Tishani Doshi uses her journey to Antarctica to highlight several critical environmental concerns: 1. Global warming and melting ice: • The Antarctic ice sheet is melting at an accelerating rate due to rising global temperatures caused by greenhouse gas emissions. • If the West Antarctic ice sheet collapses, sea levels could rise by 5 metres — catastrophic for billions of people living in coastal areas. 2. Ozone depletion: • The hole in the ozone layer is most severe over Antarctica, caused by human-produced chemicals (CFCs — chlorofluorocarbons). • The ozone layer protects the Earth from harmful ultraviolet radiation. Its depletion affects plant life, plankton, and the food chain. 3. The fragility of the phytoplankton ecosystem: • Phytoplankton in Antarctic waters are the base of the entire Southern Ocean food chain. They are also responsible for absorbing carbon dioxide and producing oxygen. • Rising UV radiation and changing ocean temperatures threaten phytoplankton populations.
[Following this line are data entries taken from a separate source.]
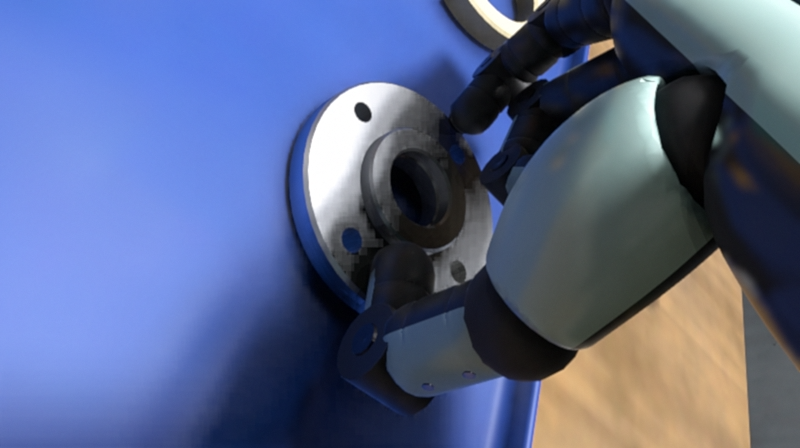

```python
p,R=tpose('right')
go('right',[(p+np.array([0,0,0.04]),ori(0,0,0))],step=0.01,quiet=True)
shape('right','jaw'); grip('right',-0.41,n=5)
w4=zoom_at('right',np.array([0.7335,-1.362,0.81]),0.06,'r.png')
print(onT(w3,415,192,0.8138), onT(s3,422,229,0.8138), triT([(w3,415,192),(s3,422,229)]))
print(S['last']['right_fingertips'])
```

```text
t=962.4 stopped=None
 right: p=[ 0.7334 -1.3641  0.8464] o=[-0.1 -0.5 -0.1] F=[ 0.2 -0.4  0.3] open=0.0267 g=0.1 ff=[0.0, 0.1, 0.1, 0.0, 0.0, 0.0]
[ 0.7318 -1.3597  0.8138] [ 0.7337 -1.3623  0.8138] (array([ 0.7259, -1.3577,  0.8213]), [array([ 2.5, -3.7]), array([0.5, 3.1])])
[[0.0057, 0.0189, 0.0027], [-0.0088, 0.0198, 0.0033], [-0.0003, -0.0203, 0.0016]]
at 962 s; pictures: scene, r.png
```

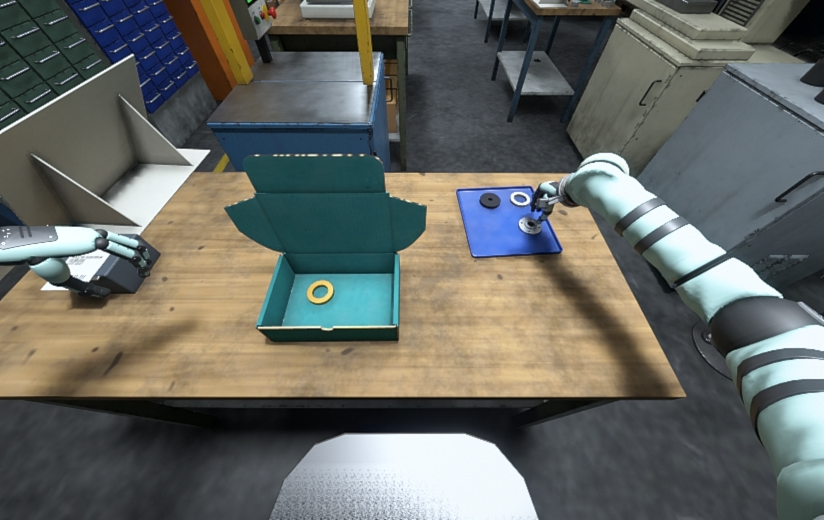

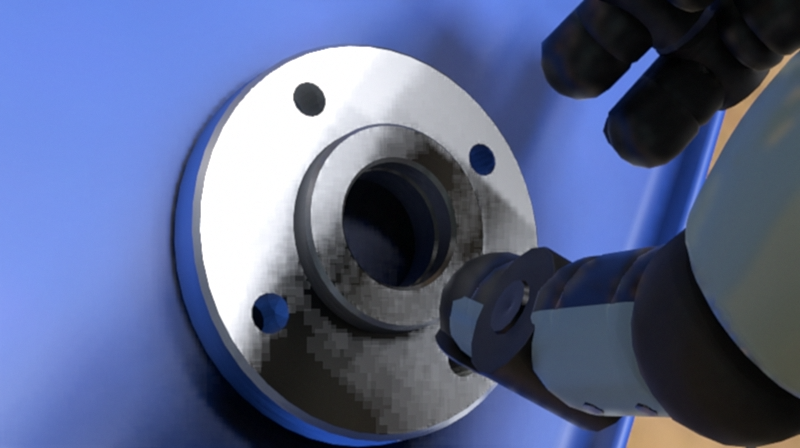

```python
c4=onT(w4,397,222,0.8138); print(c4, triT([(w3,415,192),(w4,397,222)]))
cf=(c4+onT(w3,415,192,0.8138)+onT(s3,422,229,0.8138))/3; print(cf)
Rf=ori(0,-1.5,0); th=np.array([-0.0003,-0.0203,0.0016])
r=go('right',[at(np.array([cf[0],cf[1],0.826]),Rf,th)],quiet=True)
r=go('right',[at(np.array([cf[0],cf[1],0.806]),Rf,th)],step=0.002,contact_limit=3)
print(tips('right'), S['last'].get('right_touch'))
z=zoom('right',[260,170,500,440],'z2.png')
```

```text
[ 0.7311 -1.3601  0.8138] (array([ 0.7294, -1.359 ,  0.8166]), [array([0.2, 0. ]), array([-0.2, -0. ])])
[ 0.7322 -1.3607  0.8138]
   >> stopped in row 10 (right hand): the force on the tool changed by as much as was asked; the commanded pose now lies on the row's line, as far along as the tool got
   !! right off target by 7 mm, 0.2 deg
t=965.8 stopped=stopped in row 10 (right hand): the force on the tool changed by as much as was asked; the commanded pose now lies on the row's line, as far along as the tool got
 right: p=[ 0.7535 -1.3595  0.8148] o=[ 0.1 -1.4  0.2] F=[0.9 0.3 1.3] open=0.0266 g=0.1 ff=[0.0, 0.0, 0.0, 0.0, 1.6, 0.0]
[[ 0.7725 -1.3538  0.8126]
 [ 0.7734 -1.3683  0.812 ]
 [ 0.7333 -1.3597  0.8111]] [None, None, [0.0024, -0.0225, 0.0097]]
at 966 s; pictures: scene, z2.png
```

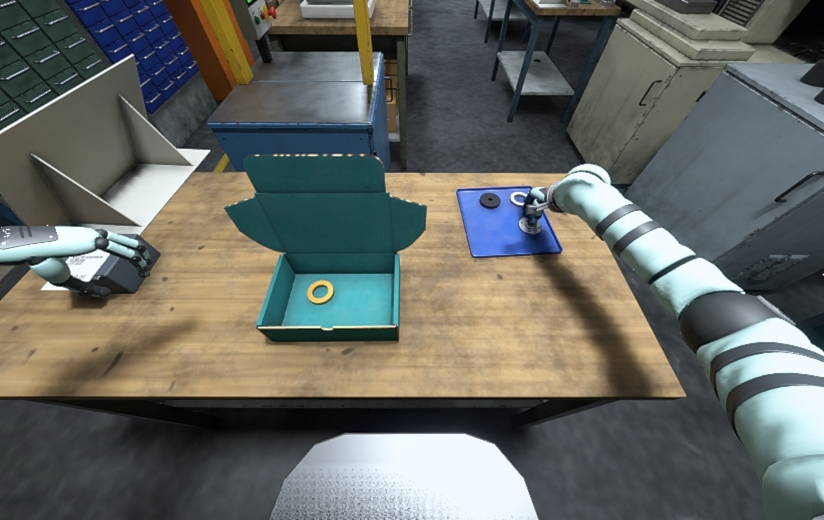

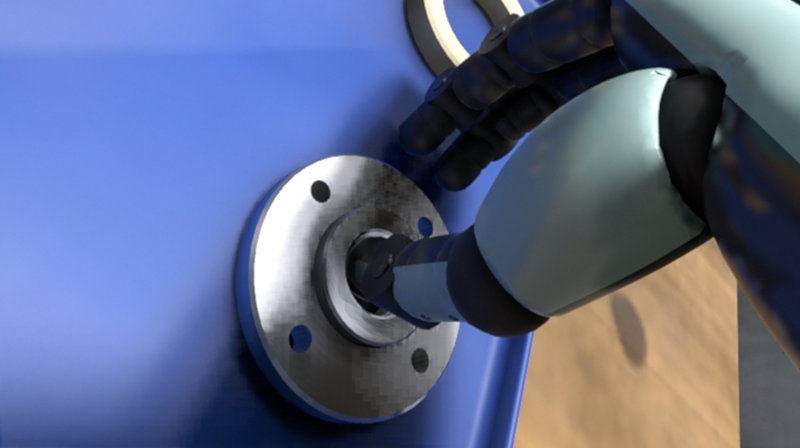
A collapse of phytoplankton could affect the entire global food chain and atmosphere. 4. Carbon dioxide accumulation: • Ice cores show that current levels of CO₂ in the atmosphere are higher than at any point in the past 650,000 years — directly linked to fossil fuel burning. 5. The interconnectedness of global systems: • Antarctica reminds us that all Earth's systems are interconnected. What happens in the Southern Ocean affects weather patterns, ocean currents, and biodiversity worldwide. 6. The need for collective action: • The essay ends with a sense of urgency: Antarctica's beauty and fragility is a reminder that humanity must act collectively and swiftly if this 'final frontier' — and by extension, the entire planet — is to be preserved for future generations.